On January 14, 2003, Marvin Lewis was hired as the head coach of the Cincinnati Bengals. At that time, the Cincinnati Bearcats men’s basketball team was led by Bob Huggins who would be replaced by Mick Cronin, a few years after, but the Bearcats basketball team enjoyed some years of coaching stability. Both of these teams, coupled with the Reds, embark their 2019 campaigns with new leaders at the helm making this year one of the most interesting in the city’s sports history.

David Bell has led the Reds almost halfway through the 2019 with mostly positive results. Sure, they are not above the vaunted .500-mark, but that would be lofty to expect given the team’s consistent failures over the last five years.
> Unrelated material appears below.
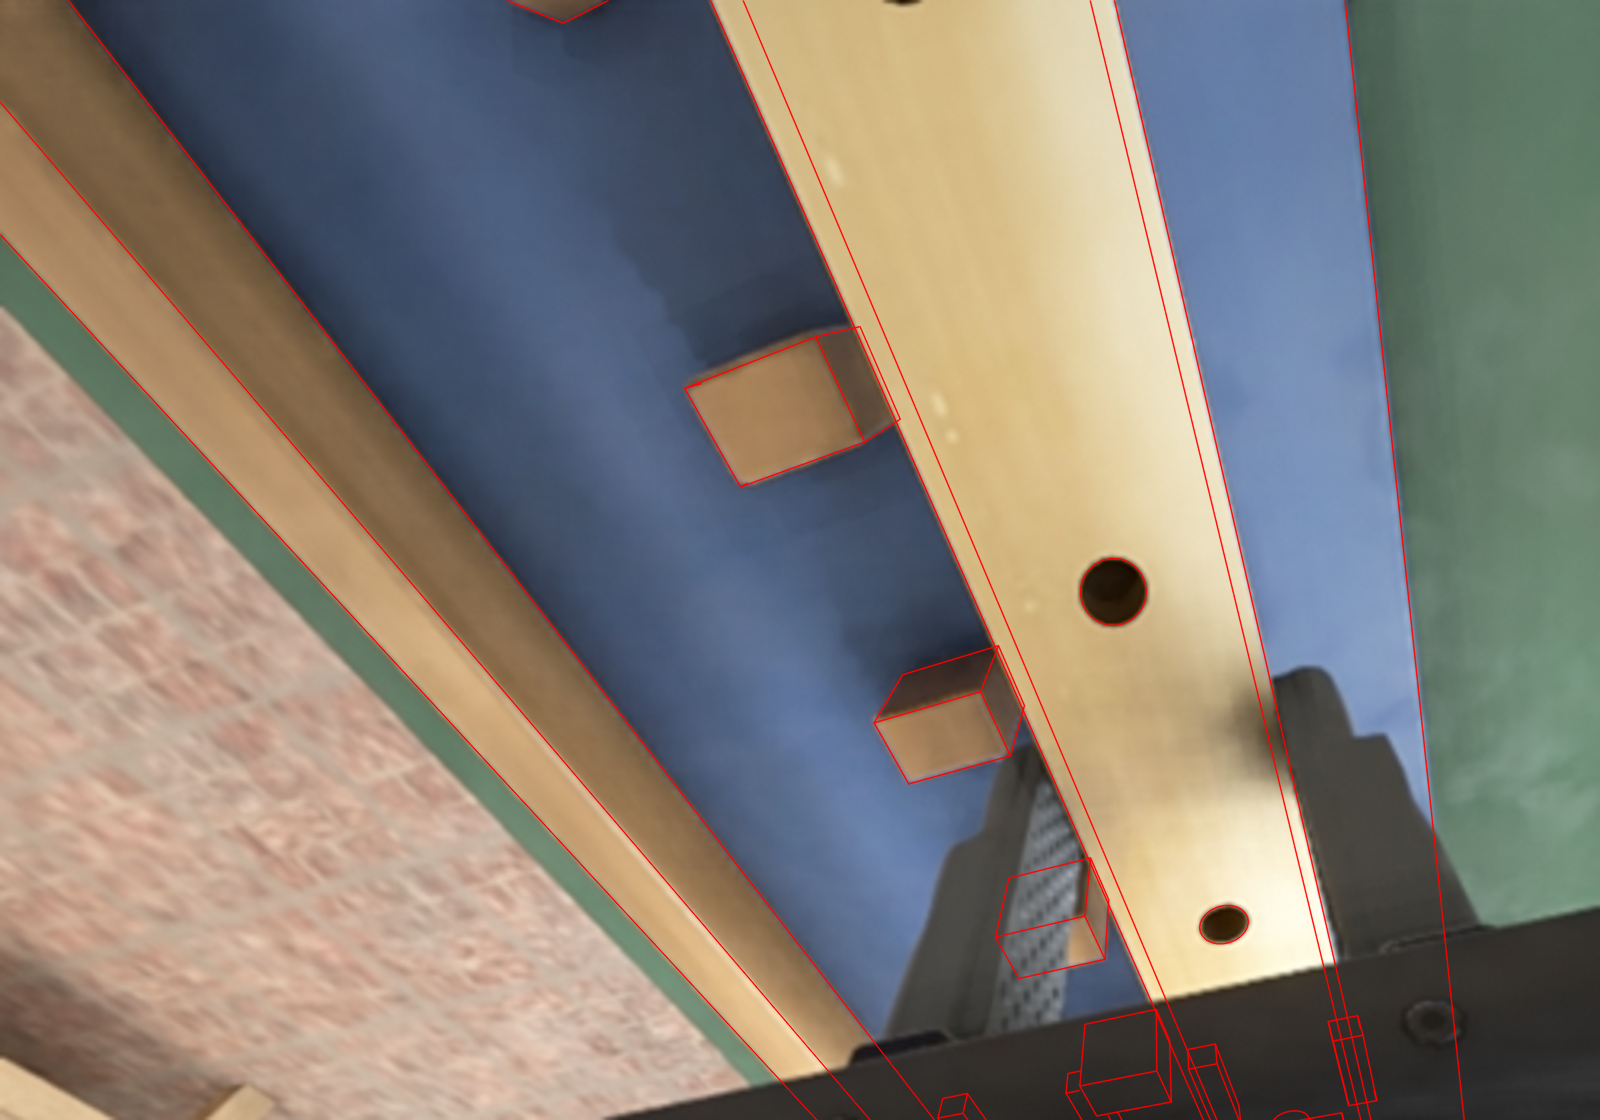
He has implemented ideas scorned by his predecessors and had to galvanize a tumultuous roster, in the process. Say what you will about their apparent cohesion, right now, but the Reds have a number of expiring contracts (roughly $65 million is coming off the books, this coming offseason), big personalities (like Yasiel Puig), and players who could have been hurt by the team’s rumored movements from this past offseason (Tucker Barnhart). None of that has boiled over, though, and Bell deserves a lot of credit for that.

So I wonder, how the new coaches for the Bengals and Bearcats basketball teams will fair?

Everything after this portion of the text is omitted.